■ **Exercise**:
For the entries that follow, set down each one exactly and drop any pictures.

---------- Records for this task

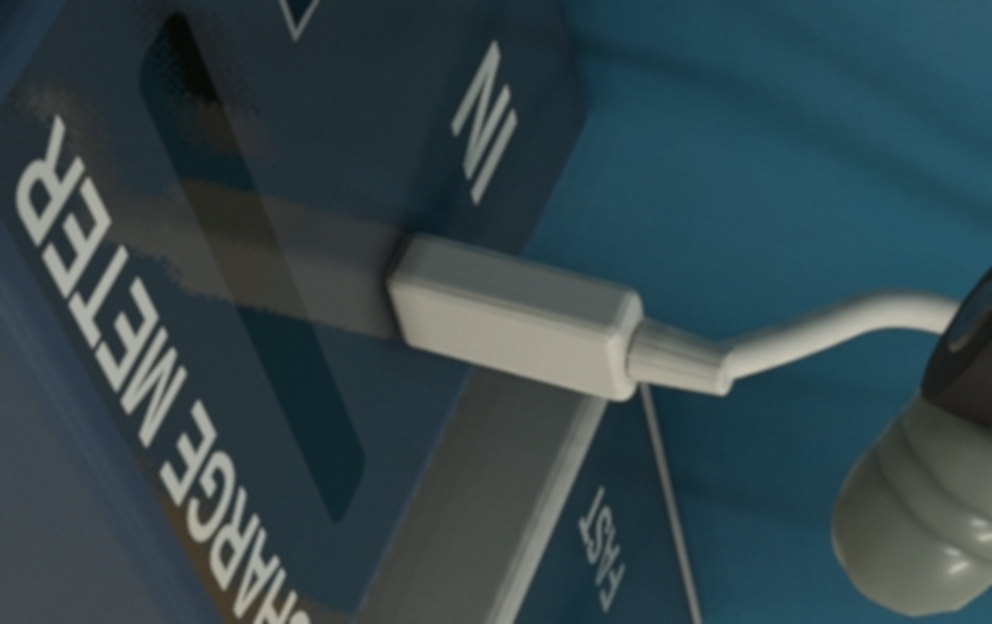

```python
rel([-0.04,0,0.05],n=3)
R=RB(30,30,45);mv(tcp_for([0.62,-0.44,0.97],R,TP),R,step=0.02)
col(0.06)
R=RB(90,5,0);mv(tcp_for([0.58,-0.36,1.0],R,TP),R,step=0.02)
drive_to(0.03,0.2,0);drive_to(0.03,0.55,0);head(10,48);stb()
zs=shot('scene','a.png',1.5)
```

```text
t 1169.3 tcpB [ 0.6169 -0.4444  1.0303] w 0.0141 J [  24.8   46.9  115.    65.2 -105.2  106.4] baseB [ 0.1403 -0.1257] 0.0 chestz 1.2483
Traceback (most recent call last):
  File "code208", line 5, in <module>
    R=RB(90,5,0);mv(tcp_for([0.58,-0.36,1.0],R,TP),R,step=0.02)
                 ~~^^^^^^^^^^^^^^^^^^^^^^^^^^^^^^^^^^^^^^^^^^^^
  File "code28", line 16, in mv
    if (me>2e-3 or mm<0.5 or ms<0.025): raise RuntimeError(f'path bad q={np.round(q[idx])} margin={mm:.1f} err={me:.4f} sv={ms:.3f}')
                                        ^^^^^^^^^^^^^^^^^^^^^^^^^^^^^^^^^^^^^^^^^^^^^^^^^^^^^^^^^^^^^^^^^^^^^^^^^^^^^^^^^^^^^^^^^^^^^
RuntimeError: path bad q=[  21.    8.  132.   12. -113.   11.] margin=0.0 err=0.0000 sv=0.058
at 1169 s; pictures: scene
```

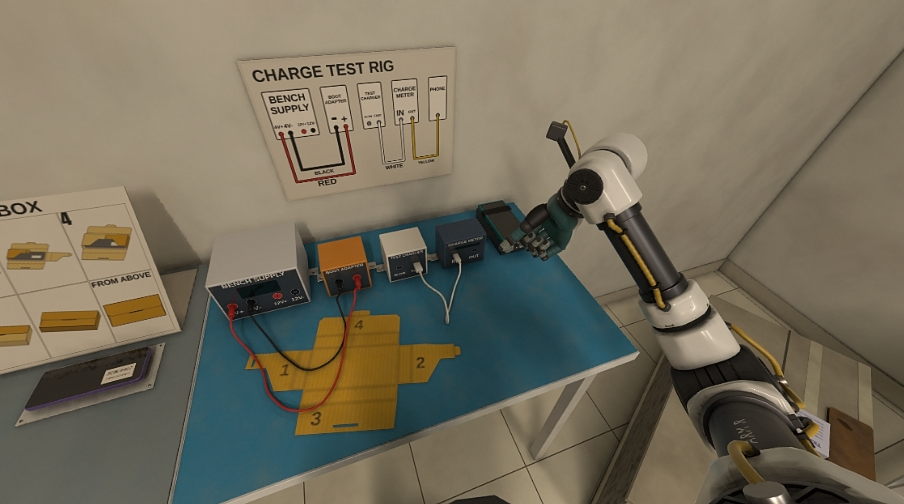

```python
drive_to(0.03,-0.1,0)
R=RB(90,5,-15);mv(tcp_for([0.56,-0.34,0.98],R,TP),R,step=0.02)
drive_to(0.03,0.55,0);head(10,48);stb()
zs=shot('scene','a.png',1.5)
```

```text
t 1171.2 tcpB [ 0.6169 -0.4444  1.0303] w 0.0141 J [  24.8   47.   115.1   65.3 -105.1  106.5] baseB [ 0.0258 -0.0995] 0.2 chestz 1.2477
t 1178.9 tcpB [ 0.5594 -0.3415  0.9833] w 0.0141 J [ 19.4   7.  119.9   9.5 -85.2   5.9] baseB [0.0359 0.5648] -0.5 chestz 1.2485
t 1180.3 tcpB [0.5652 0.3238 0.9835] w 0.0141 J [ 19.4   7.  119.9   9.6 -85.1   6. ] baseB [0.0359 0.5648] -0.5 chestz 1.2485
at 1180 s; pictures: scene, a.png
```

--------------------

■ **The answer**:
```python
rel([-0.04,0,0.05],n=3)
R=RB(30,30,45);mv(tcp_for([0.62,-0.44,0.97],R,TP),R,step=0.02)
col(0.06)
R=RB(90,5,0);mv(tcp_for([0.58,-0.36,1.0],R,TP),R,step=0.02)
drive_to(0.03,0.2,0);drive_to(0.03,0.55,0);head(10,48);stb()
zs=shot('scene','a.png',1.5)
```

```text
t 1169.3 tcpB [ 0.6169 -0.4444  1.0303] w 0.0141 J [  24.8   46.9  115.    65.2 -105.2  106.4] baseB [ 0.1403 -0.1257] 0.0 chestz 1.2483
Traceback (most recent call last):
  File "code208", line 5, in <module>
    R=RB(90,5,0);mv(tcp_for([0.58,-0.36,1.0],R,TP),R,step=0.02)
                 ~~^^^^^^^^^^^^^^^^^^^^^^^^^^^^^^^^^^^^^^^^^^^^
  File "code28", line 16, in mv
    if (me>2e-3 or mm<0.5 or ms<0.025): raise RuntimeError(f'path bad q={np.round(q[idx])} margin={mm:.1f} err={me:.4f} sv={ms:.3f}')
                                        ^^^^^^^^^^^^^^^^^^^^^^^^^^^^^^^^^^^^^^^^^^^^^^^^^^^^^^^^^^^^^^^^^^^^^^^^^^^^^^^^^^^^^^^^^^^^^
RuntimeError: path bad q=[  21.    8.  132.   12. -113.   11.] margin=0.0 err=0.0000 sv=0.058
at 1169 s; pictures: scene
```


```python
drive_to(0.03,-0.1,0)
R=RB(90,5,-15);mv(tcp_for([0.56,-0.34,0.98],R,TP),R,step=0.02)
drive_to(0.03,0.55,0);head(10,48);stb()
zs=shot('scene','a.png',1.5)
```

```text
t 1171.2 tcpB [ 0.6169 -0.4444  1.0303] w 0.0141 J [  24.8   47.   115.1   65.3 -105.1  106.5] baseB [ 0.0258 -0.0995] 0.2 chestz 1.2477
t 1178.9 tcpB [ 0.5594 -0.3415  0.9833] w 0.0141 J [ 19.4   7.  119.9   9.5 -85.2   5.9] baseB [0.0359 0.5648] -0.5 chestz 1.2485
t 1180.3 tcpB [0.5652 0.3238 0.9835] w 0.0141 J [ 19.4   7.  119.9   9.6 -85.1   6. ] baseB [0.0359 0.5648] -0.5 chestz 1.2485
at 1180 s; pictures: scene, a.png
```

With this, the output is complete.